My life has been changed by TMS - Transcranial Magnetic Stimulation.
As a 53 yo man I was diagnosed with major depression five years ago. For me, my experience has been days or sometimes weeks of 'episodes' where I struggle to get through the day and can't work. I'd feel absolutely devastated, crying or close to tears the whole time, obsessive suicide thought, etc. High doses of various medications sometimes seemed to work for a while, but then didn't.
I was admitted to a trial in Adelaide after waiting six months. The treatment was easy - four 5-minute treatments spaced twenty minutes apart over 5 days interspersed over two weeks, plus follow-up assessments. So 20 short sessions in all.
From being a driveling mess I started feeling some relief after three days. After the two weeks I was feeling completely normal. Actually a different feeling to the relief I would occasionally feel in the past after increasing medication doses. Just... normal. Like someone switched on the lights. My formal assessments went from an extreme end of the scale to complete remission.

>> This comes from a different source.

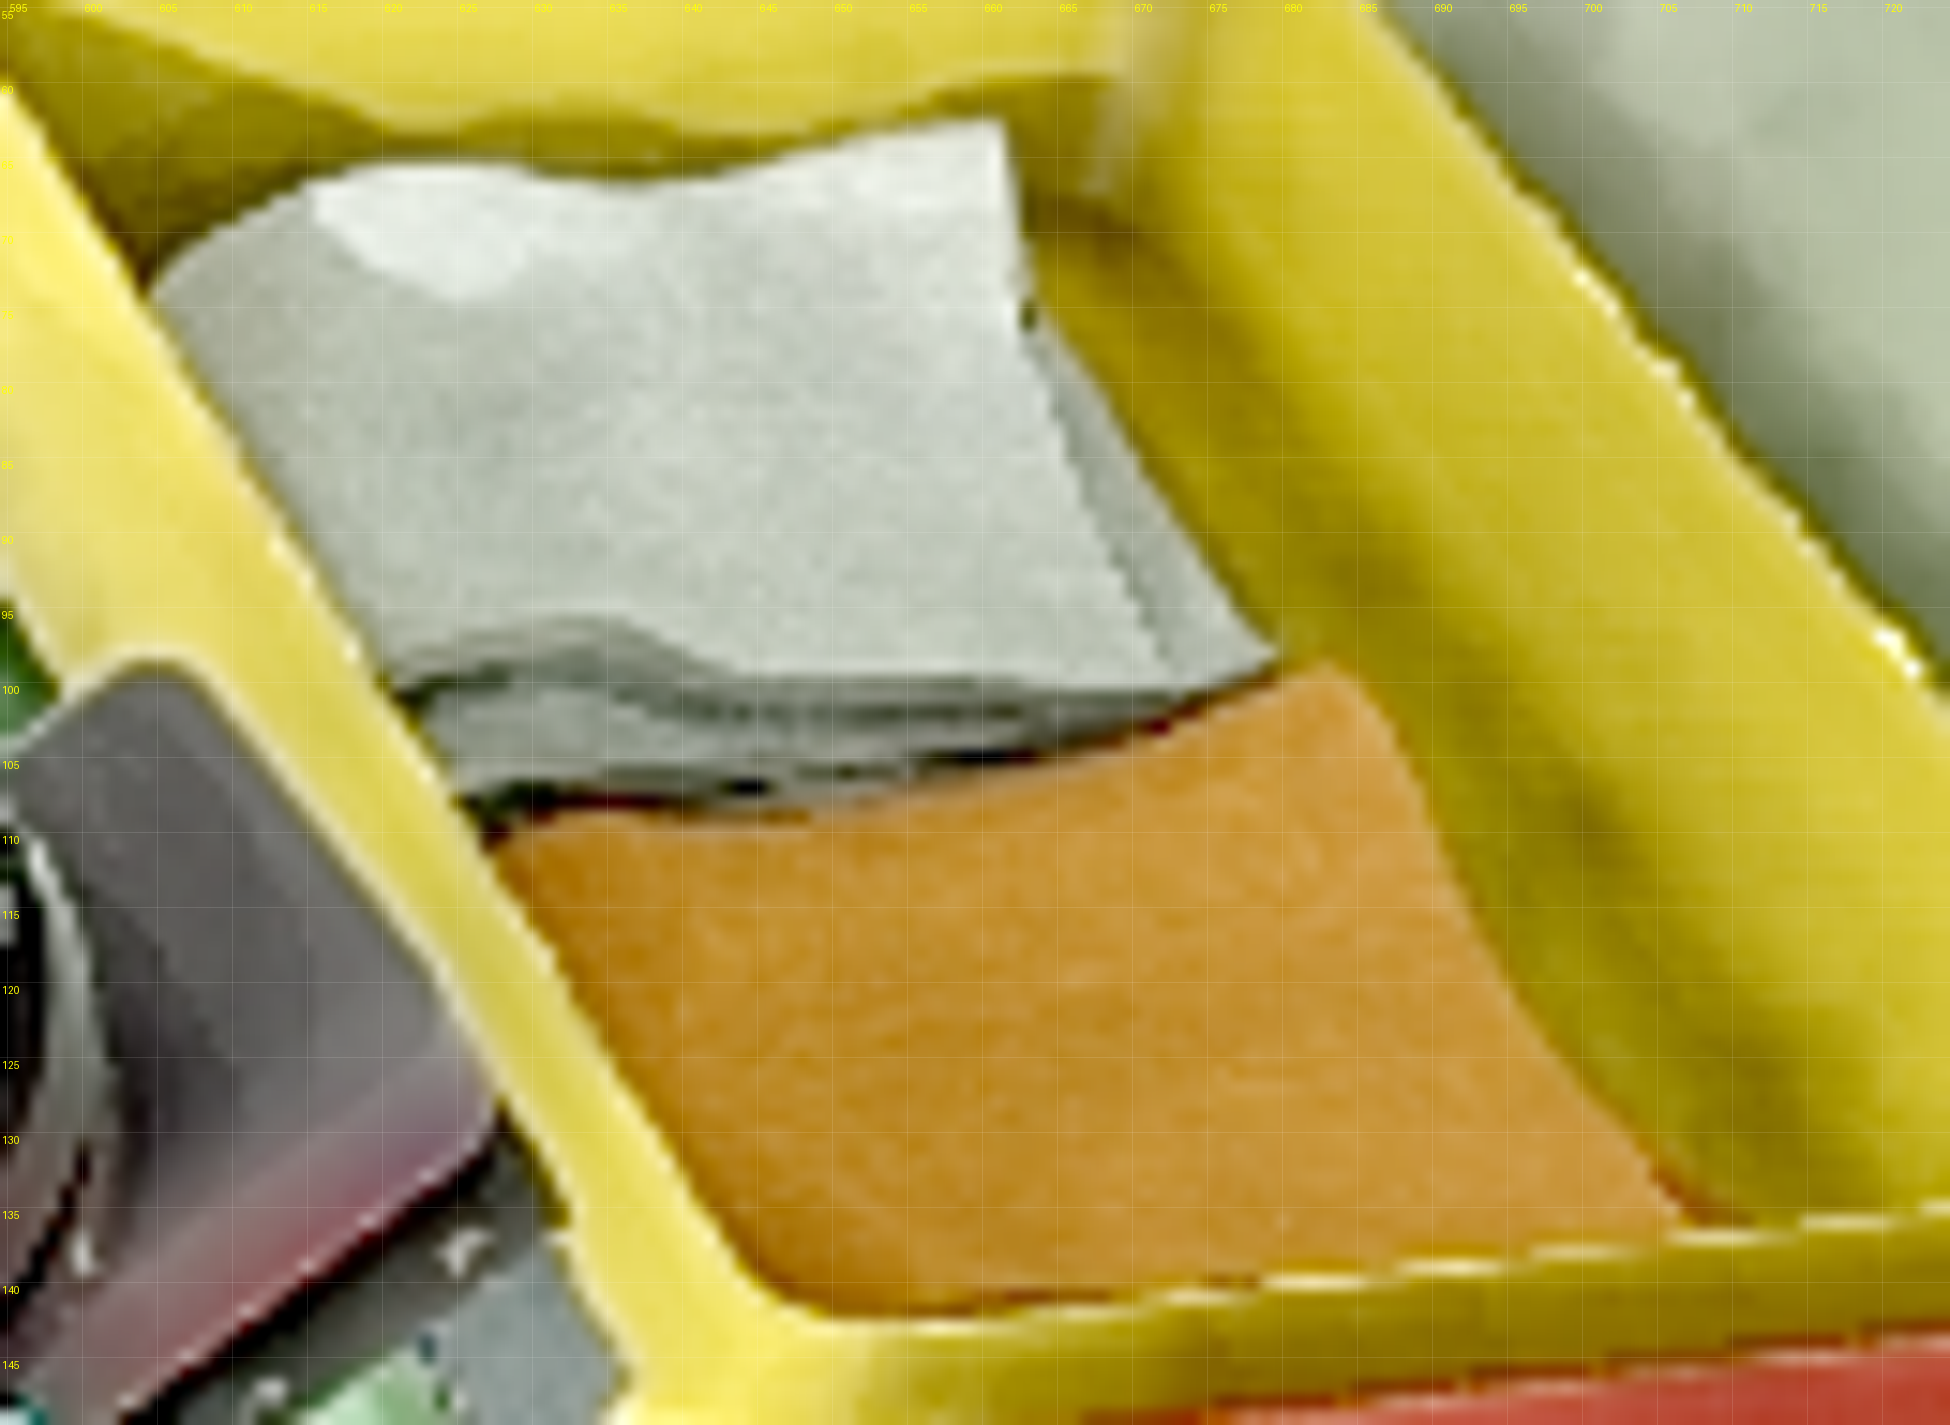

This was four months ago and I am still doing well. I have had a few bad days, but those debilitating episodes have rarely lasted more than a day.
My subjective perception is that the TMS 'clears' the pathways. Those trains of thoughts that take you down familiar roads to the despair. I feel the TMS helped me to not continuously 'slide' down those pathways.
I have practiced mindfulness meditation for many years. While I eventually found myself unable to break through the blackness of depression through meditation (after many years staving off depression through meditation), it felt like TMS helped clear my inner landscape, allowing me to meditate again. I feel this practice has been indispensable as a follow-up to the TMS.
Especially for a few weeks of the treatment, I experienced 'trains of thoughts' that I needed to keep away from. It could have been easy to slide into the old despair, but I was able to avoid that with help from meditation. Over time this has no longer been a problem. Like, now I am used to being normal. Oh what a relief!
(I know this might not last and I may need to fly interstate to access TMS. It's simply not available in Adelaide as a therapy.)
So my strong suggestion is that the TMS should be followed up with some sort of talking therapy or meditation practice to help clear the old 'pathways' or trains of thought. Even if talking therapy hasn't been helpful in the past.